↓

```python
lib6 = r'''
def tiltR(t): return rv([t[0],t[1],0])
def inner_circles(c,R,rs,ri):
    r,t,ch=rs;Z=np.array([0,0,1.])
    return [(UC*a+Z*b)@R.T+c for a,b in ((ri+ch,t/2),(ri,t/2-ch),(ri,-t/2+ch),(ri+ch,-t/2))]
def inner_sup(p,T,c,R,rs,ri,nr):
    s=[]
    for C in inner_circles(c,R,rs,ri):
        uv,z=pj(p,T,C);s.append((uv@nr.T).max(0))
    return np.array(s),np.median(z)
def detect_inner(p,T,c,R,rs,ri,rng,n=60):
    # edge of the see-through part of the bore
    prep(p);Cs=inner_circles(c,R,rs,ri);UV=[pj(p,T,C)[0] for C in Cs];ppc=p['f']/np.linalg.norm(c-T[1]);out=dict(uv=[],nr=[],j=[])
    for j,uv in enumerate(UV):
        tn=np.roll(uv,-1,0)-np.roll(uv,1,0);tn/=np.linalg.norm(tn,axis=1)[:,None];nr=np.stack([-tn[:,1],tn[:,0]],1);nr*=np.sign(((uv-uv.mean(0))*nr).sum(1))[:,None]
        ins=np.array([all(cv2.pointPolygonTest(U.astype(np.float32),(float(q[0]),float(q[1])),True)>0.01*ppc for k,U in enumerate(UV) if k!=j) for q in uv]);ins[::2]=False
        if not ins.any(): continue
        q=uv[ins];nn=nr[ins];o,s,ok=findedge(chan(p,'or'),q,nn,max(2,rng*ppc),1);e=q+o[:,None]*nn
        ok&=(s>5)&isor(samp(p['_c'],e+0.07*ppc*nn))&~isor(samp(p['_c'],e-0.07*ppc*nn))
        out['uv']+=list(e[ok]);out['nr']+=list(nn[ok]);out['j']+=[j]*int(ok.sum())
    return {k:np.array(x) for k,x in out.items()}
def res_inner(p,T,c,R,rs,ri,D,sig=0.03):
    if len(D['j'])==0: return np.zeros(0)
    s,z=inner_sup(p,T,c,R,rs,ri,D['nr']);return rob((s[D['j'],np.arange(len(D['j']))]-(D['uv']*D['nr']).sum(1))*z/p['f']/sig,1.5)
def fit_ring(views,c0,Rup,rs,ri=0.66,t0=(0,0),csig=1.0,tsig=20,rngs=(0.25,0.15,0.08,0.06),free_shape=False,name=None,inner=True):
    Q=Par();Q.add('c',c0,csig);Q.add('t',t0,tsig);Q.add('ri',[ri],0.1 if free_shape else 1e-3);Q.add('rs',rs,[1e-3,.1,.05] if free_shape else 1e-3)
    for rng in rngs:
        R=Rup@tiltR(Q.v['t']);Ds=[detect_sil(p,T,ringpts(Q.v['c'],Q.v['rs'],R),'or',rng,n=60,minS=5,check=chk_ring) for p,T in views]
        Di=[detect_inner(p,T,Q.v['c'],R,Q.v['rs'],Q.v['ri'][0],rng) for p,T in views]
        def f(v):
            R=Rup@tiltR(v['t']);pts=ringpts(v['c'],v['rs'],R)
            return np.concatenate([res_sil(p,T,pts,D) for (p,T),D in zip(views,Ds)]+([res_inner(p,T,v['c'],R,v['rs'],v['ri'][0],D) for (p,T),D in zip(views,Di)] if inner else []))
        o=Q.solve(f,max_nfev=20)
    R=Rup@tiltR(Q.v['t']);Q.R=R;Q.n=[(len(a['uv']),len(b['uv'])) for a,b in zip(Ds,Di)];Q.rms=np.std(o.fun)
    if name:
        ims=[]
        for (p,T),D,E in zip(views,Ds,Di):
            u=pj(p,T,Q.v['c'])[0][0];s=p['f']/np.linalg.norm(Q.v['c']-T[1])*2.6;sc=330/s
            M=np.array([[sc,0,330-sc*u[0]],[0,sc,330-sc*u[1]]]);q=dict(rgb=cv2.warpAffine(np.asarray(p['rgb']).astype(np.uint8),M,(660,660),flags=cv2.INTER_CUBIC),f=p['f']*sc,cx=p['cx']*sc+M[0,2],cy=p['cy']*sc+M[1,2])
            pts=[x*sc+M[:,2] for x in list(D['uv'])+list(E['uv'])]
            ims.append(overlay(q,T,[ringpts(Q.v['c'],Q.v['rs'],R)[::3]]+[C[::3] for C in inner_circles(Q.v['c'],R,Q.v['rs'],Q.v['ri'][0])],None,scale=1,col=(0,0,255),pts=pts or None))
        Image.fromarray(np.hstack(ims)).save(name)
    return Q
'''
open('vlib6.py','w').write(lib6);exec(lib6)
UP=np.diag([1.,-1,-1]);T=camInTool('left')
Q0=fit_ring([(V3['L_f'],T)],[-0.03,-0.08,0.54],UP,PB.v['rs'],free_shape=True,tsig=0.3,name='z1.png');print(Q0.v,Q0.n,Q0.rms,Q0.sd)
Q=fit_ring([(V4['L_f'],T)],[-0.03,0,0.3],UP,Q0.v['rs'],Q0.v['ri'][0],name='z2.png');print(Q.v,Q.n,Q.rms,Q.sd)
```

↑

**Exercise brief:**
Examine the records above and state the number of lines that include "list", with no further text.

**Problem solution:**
2